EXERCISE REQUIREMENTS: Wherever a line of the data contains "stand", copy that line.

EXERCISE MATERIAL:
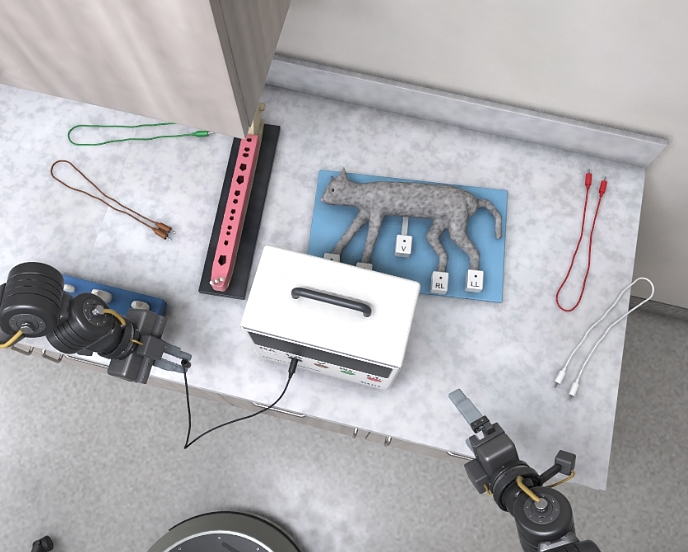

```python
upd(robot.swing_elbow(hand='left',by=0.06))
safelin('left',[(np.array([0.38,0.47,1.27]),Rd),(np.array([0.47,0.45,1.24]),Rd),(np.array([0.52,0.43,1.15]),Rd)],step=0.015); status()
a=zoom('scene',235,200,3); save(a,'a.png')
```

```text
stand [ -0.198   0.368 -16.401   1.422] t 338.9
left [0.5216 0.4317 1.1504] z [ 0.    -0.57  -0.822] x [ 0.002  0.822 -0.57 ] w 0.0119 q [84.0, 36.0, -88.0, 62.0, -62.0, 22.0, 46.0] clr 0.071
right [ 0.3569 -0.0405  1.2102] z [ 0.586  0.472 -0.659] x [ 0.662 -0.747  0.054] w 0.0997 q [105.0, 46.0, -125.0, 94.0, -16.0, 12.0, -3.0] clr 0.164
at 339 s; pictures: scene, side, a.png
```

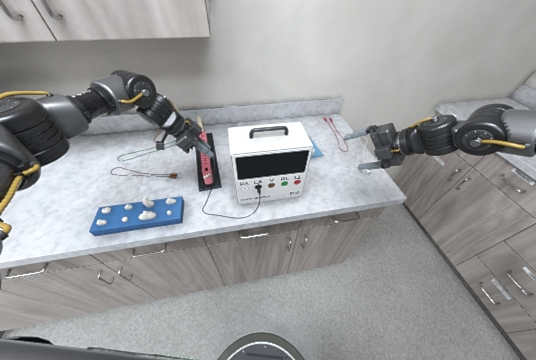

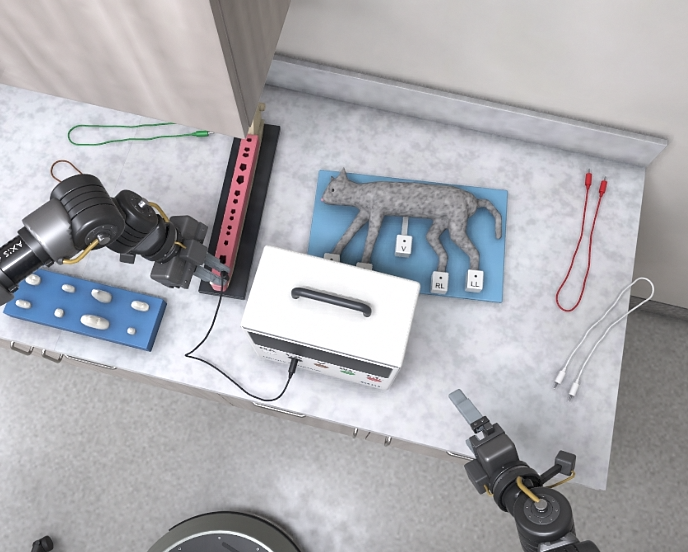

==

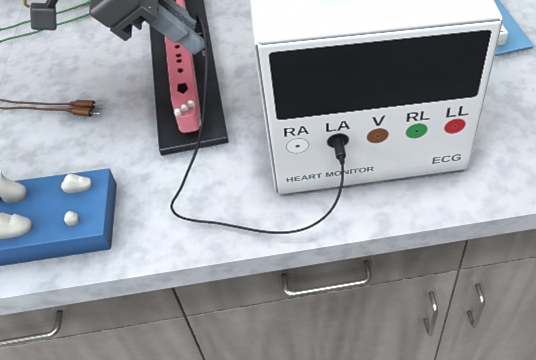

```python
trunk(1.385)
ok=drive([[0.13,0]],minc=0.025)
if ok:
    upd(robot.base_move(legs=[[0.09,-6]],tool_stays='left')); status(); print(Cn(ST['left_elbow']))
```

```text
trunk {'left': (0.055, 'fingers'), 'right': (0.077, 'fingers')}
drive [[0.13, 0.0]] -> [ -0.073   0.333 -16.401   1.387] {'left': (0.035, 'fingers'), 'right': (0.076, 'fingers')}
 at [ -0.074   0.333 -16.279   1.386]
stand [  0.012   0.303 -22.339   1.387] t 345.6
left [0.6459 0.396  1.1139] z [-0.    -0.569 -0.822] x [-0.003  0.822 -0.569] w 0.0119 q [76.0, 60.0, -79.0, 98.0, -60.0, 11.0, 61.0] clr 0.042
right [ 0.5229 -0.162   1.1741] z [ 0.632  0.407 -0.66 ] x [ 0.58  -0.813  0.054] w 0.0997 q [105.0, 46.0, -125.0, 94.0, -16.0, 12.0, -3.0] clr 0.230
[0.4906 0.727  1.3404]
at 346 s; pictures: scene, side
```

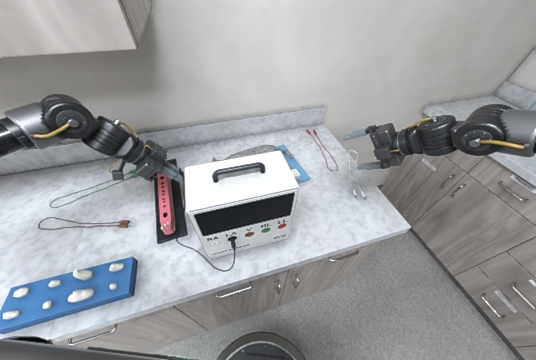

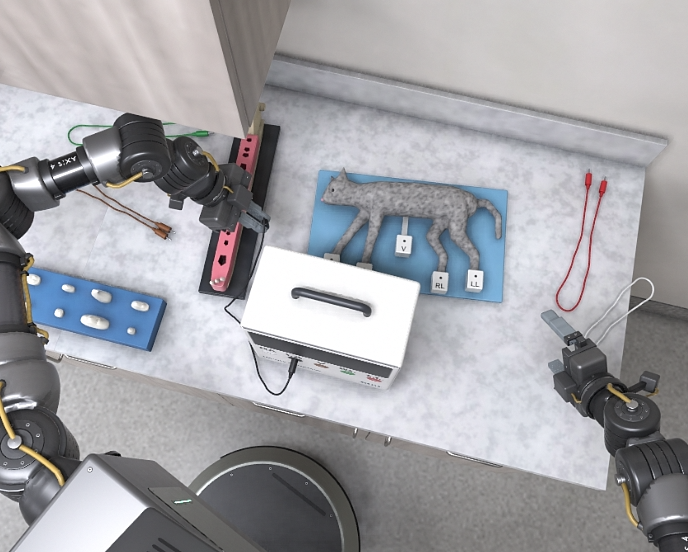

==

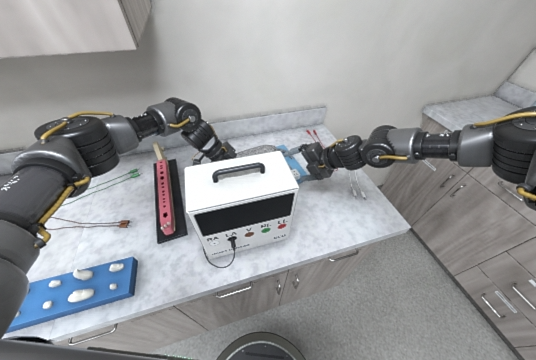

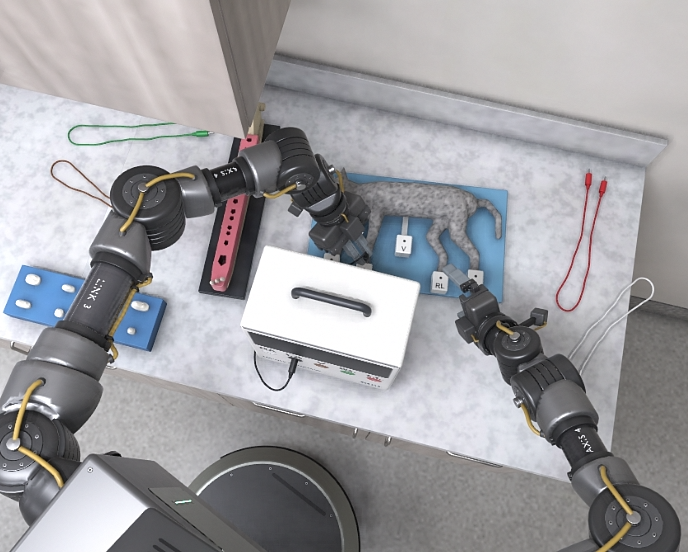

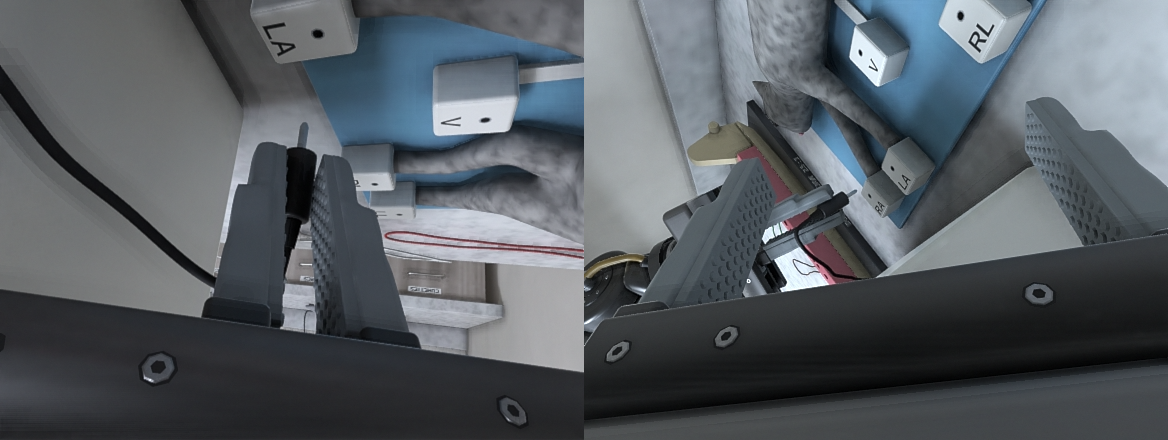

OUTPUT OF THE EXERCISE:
stand [ -0.198   0.368 -16.401   1.422] t 338.9
stand [  0.012   0.303 -22.339   1.387] t 345.6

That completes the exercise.